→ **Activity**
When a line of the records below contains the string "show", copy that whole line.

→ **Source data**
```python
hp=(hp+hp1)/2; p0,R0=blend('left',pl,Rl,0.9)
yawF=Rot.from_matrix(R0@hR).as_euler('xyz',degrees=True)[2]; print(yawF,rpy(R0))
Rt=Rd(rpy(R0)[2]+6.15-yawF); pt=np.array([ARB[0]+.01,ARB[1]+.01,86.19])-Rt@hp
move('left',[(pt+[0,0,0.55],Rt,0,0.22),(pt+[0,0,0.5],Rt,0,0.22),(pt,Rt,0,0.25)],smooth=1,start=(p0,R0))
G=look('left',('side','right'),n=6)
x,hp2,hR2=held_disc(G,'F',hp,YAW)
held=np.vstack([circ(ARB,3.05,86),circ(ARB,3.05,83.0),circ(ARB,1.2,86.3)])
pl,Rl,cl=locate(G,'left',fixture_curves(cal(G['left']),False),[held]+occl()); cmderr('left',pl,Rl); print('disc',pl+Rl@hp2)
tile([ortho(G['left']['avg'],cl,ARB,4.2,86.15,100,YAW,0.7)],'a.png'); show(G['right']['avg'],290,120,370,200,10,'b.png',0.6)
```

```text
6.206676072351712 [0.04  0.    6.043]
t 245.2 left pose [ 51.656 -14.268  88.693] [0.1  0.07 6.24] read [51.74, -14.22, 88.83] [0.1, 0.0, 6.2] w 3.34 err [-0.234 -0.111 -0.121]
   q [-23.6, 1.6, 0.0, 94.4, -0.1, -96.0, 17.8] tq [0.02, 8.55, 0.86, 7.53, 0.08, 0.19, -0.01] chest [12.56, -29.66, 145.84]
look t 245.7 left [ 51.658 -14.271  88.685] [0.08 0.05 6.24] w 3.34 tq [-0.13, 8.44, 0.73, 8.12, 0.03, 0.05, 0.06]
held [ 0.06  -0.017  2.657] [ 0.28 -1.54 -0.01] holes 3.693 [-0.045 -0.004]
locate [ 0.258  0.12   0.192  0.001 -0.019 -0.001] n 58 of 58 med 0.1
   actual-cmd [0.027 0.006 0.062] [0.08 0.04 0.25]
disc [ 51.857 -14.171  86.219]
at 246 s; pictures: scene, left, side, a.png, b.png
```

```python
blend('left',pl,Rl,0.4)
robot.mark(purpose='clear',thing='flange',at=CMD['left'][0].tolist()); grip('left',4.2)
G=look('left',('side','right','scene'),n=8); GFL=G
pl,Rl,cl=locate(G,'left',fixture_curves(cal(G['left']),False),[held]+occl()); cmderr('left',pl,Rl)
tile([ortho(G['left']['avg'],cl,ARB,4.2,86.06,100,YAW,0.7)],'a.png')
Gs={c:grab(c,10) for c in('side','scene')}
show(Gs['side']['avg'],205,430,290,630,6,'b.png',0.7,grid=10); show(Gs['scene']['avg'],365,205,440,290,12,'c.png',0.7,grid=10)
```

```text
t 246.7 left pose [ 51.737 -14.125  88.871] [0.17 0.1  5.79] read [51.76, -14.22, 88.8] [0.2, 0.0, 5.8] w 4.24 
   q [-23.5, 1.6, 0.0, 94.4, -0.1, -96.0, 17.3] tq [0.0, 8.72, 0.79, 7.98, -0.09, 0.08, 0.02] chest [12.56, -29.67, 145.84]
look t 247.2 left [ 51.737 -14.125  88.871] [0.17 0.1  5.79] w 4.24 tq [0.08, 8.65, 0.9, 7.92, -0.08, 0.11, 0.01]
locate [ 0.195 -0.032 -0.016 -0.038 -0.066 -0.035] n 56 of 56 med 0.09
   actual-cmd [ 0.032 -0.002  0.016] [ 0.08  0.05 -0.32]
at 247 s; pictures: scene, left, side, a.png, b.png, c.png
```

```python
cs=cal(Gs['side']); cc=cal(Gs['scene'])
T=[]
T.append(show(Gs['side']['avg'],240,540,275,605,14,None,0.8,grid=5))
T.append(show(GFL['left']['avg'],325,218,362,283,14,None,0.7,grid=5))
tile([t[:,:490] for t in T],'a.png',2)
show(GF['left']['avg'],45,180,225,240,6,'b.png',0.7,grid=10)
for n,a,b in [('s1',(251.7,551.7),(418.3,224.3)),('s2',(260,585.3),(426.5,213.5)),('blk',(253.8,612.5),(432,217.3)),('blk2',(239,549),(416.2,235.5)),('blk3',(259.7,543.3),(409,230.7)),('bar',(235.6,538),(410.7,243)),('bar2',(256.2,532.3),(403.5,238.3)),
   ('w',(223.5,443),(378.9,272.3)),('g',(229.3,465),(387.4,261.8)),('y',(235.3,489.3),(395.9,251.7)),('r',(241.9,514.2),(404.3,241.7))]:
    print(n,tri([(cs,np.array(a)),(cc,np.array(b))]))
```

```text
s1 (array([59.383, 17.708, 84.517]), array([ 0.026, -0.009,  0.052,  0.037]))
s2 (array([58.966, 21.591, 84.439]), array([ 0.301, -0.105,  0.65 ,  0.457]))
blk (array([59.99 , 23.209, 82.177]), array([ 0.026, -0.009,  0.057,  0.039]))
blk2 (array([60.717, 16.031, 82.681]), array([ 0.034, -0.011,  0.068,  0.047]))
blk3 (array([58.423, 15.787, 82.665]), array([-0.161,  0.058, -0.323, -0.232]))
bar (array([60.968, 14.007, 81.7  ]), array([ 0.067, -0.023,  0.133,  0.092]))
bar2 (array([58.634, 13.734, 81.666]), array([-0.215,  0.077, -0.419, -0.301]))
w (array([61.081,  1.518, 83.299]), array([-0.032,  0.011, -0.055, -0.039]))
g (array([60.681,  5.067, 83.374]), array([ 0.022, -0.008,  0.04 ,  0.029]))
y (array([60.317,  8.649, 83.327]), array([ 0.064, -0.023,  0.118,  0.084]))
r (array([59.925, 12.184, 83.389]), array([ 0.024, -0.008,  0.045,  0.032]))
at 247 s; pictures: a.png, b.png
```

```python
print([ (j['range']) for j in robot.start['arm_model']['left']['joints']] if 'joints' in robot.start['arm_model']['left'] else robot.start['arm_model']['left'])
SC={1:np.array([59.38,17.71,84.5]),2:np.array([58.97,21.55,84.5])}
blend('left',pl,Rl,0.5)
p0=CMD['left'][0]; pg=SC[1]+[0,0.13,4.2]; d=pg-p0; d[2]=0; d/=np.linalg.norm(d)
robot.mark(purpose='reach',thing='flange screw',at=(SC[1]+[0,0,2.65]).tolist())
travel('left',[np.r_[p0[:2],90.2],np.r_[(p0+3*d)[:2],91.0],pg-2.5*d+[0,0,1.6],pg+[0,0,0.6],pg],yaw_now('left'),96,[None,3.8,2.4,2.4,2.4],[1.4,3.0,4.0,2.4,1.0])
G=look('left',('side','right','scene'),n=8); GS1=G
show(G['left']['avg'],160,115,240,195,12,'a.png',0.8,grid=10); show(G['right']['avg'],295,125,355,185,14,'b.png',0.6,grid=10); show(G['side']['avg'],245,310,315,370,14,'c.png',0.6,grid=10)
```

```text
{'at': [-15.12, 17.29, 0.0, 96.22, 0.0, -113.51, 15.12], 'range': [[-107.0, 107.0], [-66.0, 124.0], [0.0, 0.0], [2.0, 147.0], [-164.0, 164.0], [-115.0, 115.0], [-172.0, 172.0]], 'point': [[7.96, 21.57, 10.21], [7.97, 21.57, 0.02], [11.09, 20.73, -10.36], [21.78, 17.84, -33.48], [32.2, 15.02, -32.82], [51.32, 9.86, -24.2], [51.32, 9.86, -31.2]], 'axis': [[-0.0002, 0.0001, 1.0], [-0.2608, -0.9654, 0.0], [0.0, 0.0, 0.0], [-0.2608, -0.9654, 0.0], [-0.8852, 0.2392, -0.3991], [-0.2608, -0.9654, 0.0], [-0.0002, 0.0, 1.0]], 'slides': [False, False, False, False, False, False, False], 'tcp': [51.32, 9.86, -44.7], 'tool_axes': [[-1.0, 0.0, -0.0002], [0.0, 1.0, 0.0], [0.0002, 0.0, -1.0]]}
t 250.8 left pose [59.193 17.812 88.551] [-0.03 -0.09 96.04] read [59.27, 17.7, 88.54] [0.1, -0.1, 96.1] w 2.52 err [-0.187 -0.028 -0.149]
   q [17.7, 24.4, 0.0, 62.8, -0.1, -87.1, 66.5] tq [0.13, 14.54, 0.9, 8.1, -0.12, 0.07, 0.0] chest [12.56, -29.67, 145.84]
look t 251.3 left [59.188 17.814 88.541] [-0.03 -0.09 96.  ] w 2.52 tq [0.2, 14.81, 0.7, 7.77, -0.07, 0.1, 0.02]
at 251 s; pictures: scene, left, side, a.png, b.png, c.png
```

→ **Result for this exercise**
tile([ortho(G['left']['avg'],cl,ARB,4.2,86.15,100,YAW,0.7)],'a.png'); show(G['right']['avg'],290,120,370,200,10,'b.png',0.6)
show(Gs['side']['avg'],205,430,290,630,6,'b.png',0.7,grid=10); show(Gs['scene']['avg'],365,205,440,290,12,'c.png',0.7,grid=10)
T.append(show(Gs['side']['avg'],240,540,275,605,14,None,0.8,grid=5))
T.append(show(GFL['left']['avg'],325,218,362,283,14,None,0.7,grid=5))
show(GF['left']['avg'],45,180,225,240,6,'b.png',0.7,grid=10)
show(G['left']['avg'],160,115,240,195,12,'a.png',0.8,grid=10); show(G['right']['avg'],295,125,355,185,14,'b.png',0.6,grid=10); show(G['side']['avg'],245,310,315,370,14,'c.png',0.6,grid=10)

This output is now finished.